Balancing chemical equations is an essential skill in chemistry. It ensures the law of conservation of mass is obeyed. This law states that matter cannot be created or destroyed in a chemical reaction. Therefore, the number of atoms of each element must be the same on both sides of the equation. Here's how you can balance an equation:

• Write down the unbalanced equation.
• Count the atoms of each element on both sides.
• Add coefficients in front of compounds to balance the atoms.
• Repeat the process for each element until the equation is balanced.

Remember, coefficients are whole numbers placed in front of compounds or elements. It's important to never change the subscripts in chemical formulas, as this changes the substances involved. Balancing equations can sometimes be trial and error, especially with complex reactions. Patience and practice are key.

Decomposition reactions involve breaking a compound into simpler substances. These reactions usually require energy input in the form of heat, light, or electricity. A classic example is the decomposition of mercury(II) oxide into mercury and oxygen—a crucial discovery by Joseph Priestley that led to identifying oxygen. Consider this equation: 2 HgO (s) → 2 Hg (l) + O y2 (g) In this reaction, mercury(II) oxide decomposes into mercury and oxygen gas when heated. Decomposition reactions often have the general format of: AB → A + B Where a binary compound like AB breaks down into simpler products A and B upon heating or other input energy sources. Common examples include the breakdown of peroxides, nitrates, and sulfates.

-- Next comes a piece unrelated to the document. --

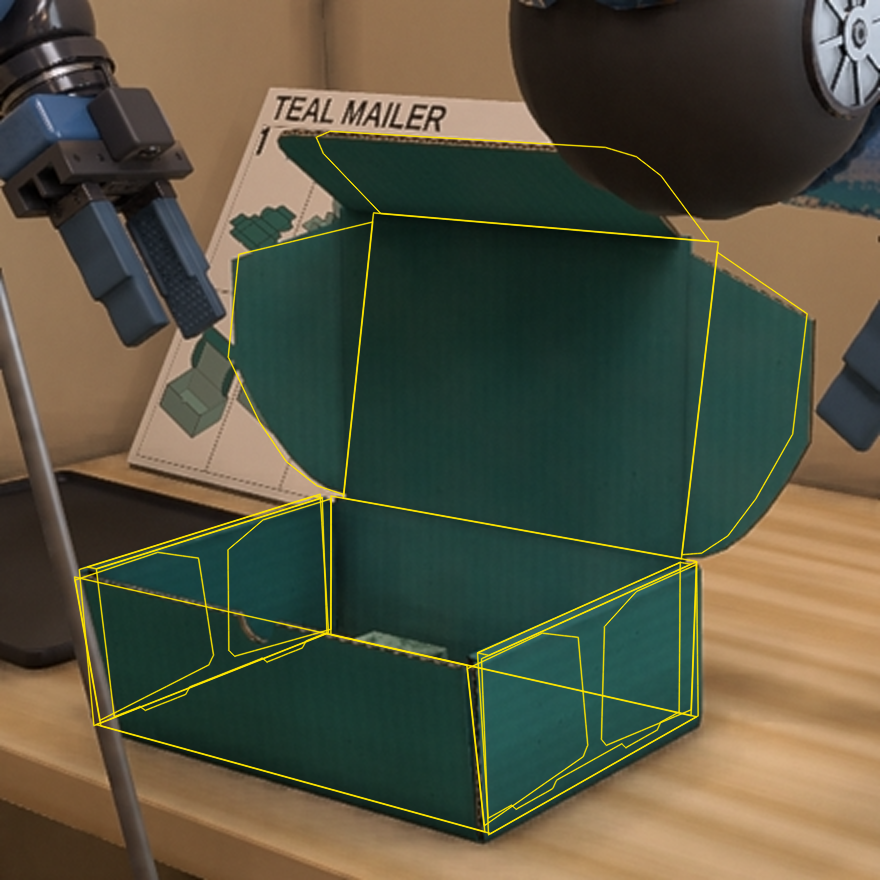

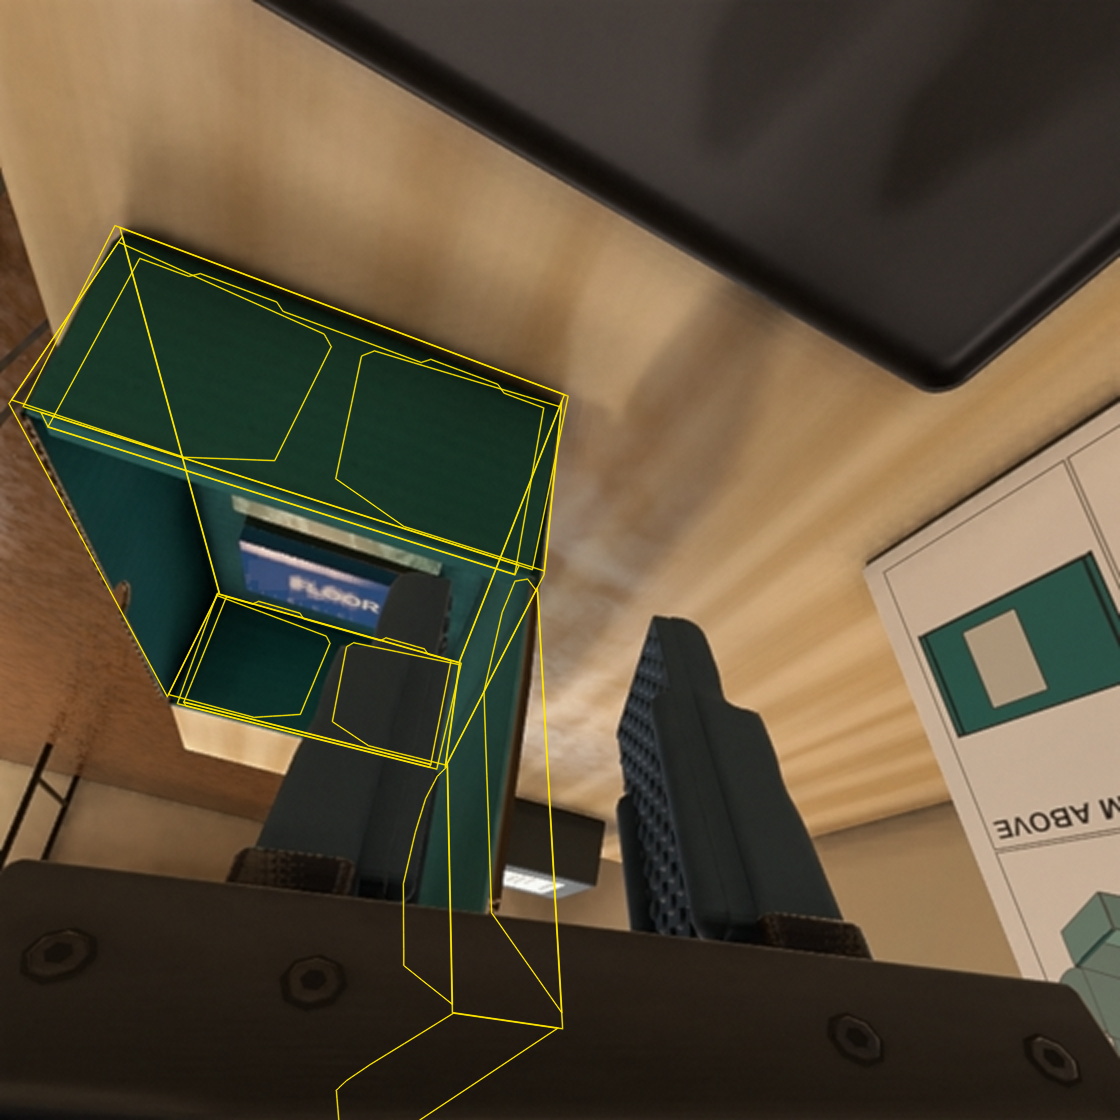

Oxidation-reduction reactions, also known as redox reactions, are chemical reactions involving the transfer of electrons between two substances. This transfer results in changes in oxidation states of the reacting species. These reactions are crucial in chemical processes ranging from respiration to combustion. Let's look at how oxidation and reduction occur:

• Oxidation: Loss of electrons or gain of oxygen. Increase in oxidation state.
• Reduction: Gain of electrons or loss of oxygen. Decrease in oxidation state.

An exemplary redox reaction is seen when lead(II) sulfide reacts with ozone: PbS + 2 O3 → PbSO4 + O2 Here, lead(II) sulfide is oxidized while ozone is reduced, illustrating the exchange of electrons and changes in oxidation states. Identifying oxidation and reduction in reactions helps in balancing redox equations and understanding electron flow.

Atmospheric chemistry focuses on the chemical composition and reactions occurring in the Earth's atmosphere. It involves understanding both natural processes and human impacts on the atmosphere, such as pollution. A significant aspect of atmospheric chemistry is the formation of ozone high in the atmosphere: 3 O2 → 2 O3 This conversion of oxygen to ozone primarily occurs in the stratosphere, where ultraviolet light catalyzes the reaction. Ozone plays a vital role in protecting life on Earth by absorbing the majority of the sun's harmful ultraviolet radiation. Moreover, atmospheric chemistry covers topics like the greenhouse effect, air quality, and acid rain. It's vital to study these to predict climate changes and devise measures for pollution control. Understanding these processes helps in making informed environmental policies and promotes a sustainable future.